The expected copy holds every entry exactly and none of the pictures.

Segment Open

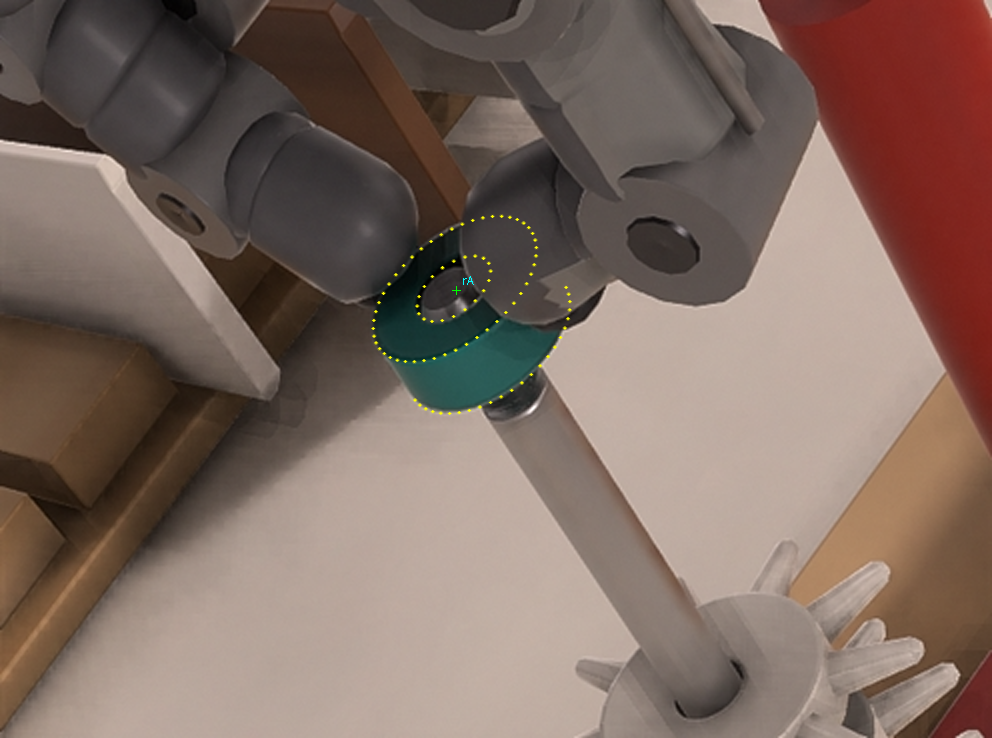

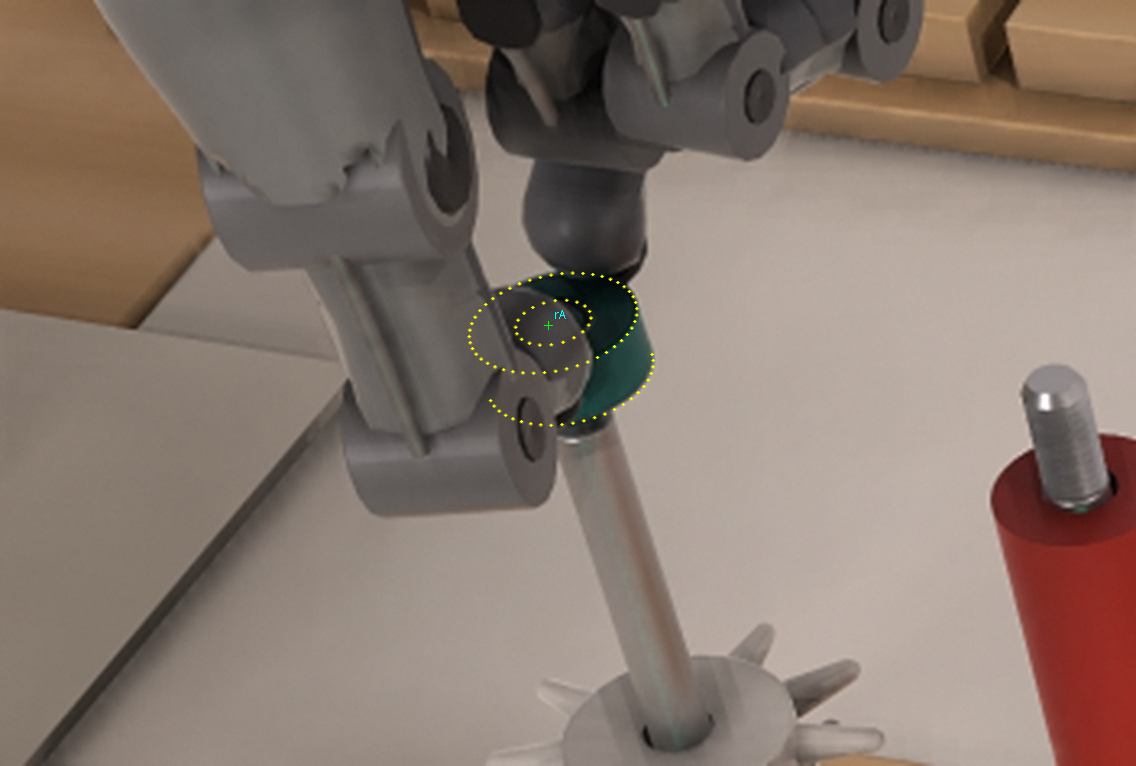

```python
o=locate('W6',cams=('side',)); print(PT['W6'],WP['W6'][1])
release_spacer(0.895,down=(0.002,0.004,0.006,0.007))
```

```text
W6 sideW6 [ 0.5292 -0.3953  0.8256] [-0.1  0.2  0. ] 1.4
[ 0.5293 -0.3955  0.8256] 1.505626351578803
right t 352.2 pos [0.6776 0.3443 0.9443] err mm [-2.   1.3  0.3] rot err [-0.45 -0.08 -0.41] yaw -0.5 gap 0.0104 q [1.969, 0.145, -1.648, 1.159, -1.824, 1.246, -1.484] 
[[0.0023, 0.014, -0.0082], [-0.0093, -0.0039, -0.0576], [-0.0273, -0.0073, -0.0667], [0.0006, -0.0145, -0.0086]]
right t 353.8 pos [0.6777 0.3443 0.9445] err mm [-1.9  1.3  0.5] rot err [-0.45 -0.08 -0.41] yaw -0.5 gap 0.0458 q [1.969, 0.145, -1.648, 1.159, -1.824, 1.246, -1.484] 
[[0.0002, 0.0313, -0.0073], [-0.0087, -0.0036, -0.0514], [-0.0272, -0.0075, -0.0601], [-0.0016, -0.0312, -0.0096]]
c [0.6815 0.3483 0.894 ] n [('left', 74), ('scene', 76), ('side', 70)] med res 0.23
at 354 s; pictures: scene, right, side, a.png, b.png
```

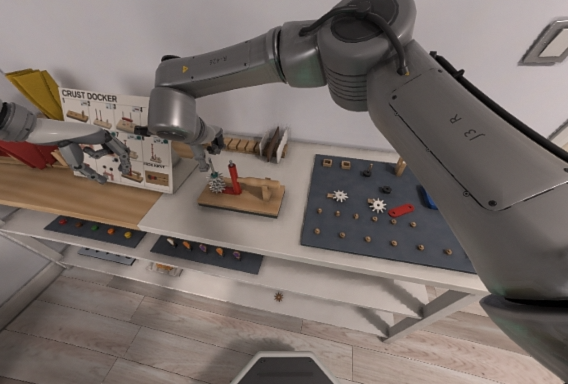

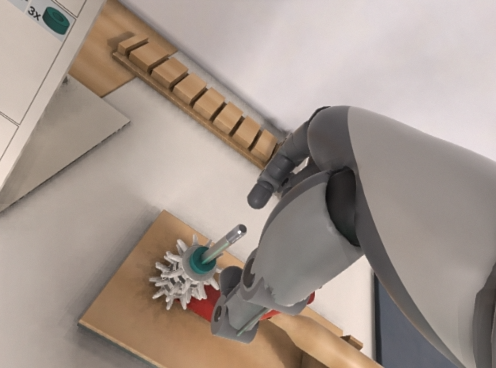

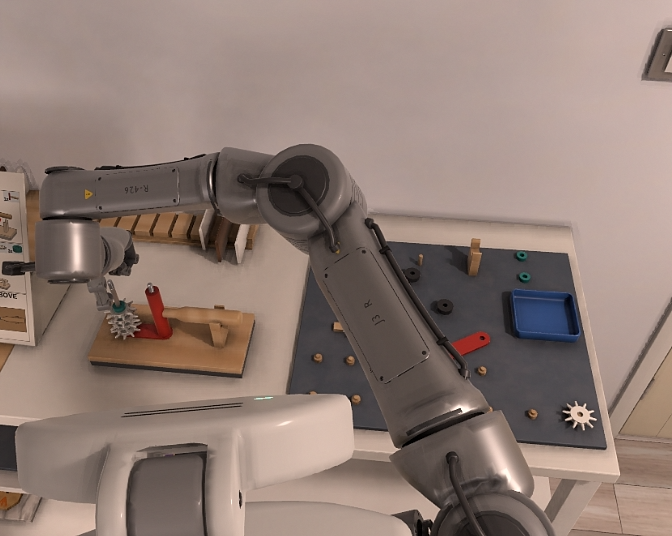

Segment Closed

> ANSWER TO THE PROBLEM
```python
o=locate('W6',cams=('side',)); print(PT['W6'],WP['W6'][1])
release_spacer(0.895,down=(0.002,0.004,0.006,0.007))
```

```text
W6 sideW6 [ 0.5292 -0.3953  0.8256] [-0.1  0.2  0. ] 1.4
[ 0.5293 -0.3955  0.8256] 1.505626351578803
right t 352.2 pos [0.6776 0.3443 0.9443] err mm [-2.   1.3  0.3] rot err [-0.45 -0.08 -0.41] yaw -0.5 gap 0.0104 q [1.969, 0.145, -1.648, 1.159, -1.824, 1.246, -1.484] 
[[0.0023, 0.014, -0.0082], [-0.0093, -0.0039, -0.0576], [-0.0273, -0.0073, -0.0667], [0.0006, -0.0145, -0.0086]]
right t 353.8 pos [0.6777 0.3443 0.9445] err mm [-1.9  1.3  0.5] rot err [-0.45 -0.08 -0.41] yaw -0.5 gap 0.0458 q [1.969, 0.145, -1.648, 1.159, -1.824, 1.246, -1.484] 
[[0.0002, 0.0313, -0.0073], [-0.0087, -0.0036, -0.0514], [-0.0272, -0.0075, -0.0601], [-0.0016, -0.0312, -0.0096]]
c [0.6815 0.3483 0.894 ] n [('left', 74), ('scene', 76), ('side', 70)] med res 0.23
at 354 s; pictures: scene, right, side, a.png, b.png
```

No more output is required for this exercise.